Heartbeat provides failover policies, resource monitoring, node fencing coordination, and cluster membership arbitration to ensure continuity for services such as Bind (DNS), Samba (software), Kerberos-based authentication, and LDAP (Lightweight Directory Access Protocol). It implements resource start/stop/monitor operations via OCF-compliant scripts and supports constraints for ordering and colocation similar to primitives used in Pacemaker (software). Heartbeat's fencing support integrates with hardware management interfaces including IPMI and vendor management controllers used in datacenters run by Google and Facebook in published HA patterns. For load-balancing architectures Heartbeat teams with HAProxy or Linux Virtual Server to provide session continuity and graceful failover.

Use Cases and Deployments

Heartbeat has been used to build active-passive clusters for databases such as Oracle Database, MariaDB, and PostgreSQL, mail systems using Exim and Dovecot, and web stacks running Apache HTTP Server and Nginx. Large-scale scientific facilities like CERN and enterprises including Red Hat adopted patterns combining Heartbeat with DRBD and cluster-aware filesystems like GFS2 for service continuity. Telecommunications carriers and financial institutions often paired Heartbeat with specialized fencing hardware from vendors such as Schneider Electric and Dell EMC to meet stringent availability policies influenced by standards from bodies like ISO.

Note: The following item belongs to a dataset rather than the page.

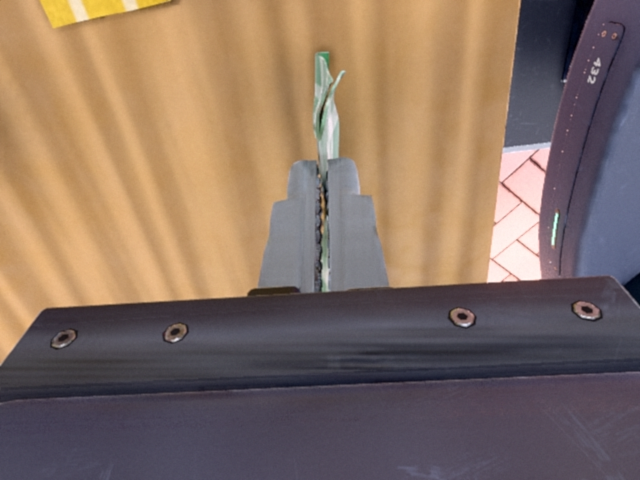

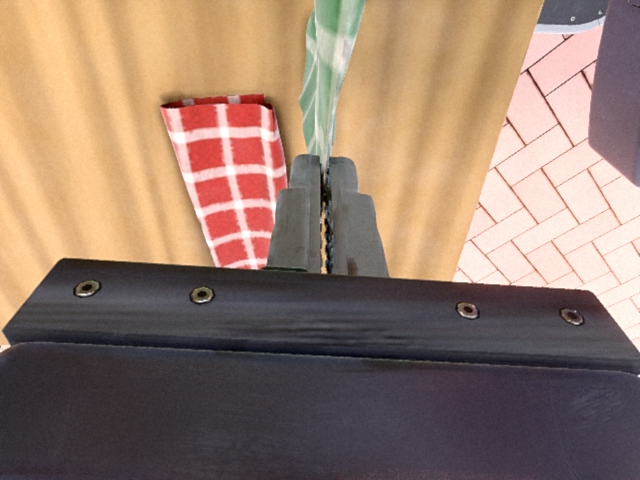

Development History and Licensing

Heartbeat traces to the mid-1990s within the High-Availability Linux Project and saw stewardship by contributors at Red Hat and community maintainers associated with SUSE and Debian. Over time, newer projects such as Pacemaker (software) and Corosync evolved from lessons learned in Heartbeat deployments, influencing the split of responsibilities between membership and resource management. Heartbeat was distributed under the GNU General Public License and accepted community contributions through mailing lists and version control systems used by projects hosted at organizations like SourceForge and later GitHub.

Security and Reliability Considerations

Operational security for Heartbeat clusters requires careful handling of authentication, encryption, and fencing to prevent unauthorized failover and split-brain scenarios; common mitigations include using IPsec, Transport Layer Security and management-plane isolation via Virtual Private Cloud constructs in public clouds such as Amazon Web Services and Microsoft Azure. Reliability practices incorporate periodic failover testing, use of OCF monitors, and integration with monitoring systems like Nagios, Zabbix, and Prometheus to surface health metrics. Vulnerability disclosures were historically coordinated through vendor channels at Red Hat and upstream maintainers, and administrators follow patching guidance aligned with standards from CVE reporting and advisories from vendors such as Canonical and SUSE.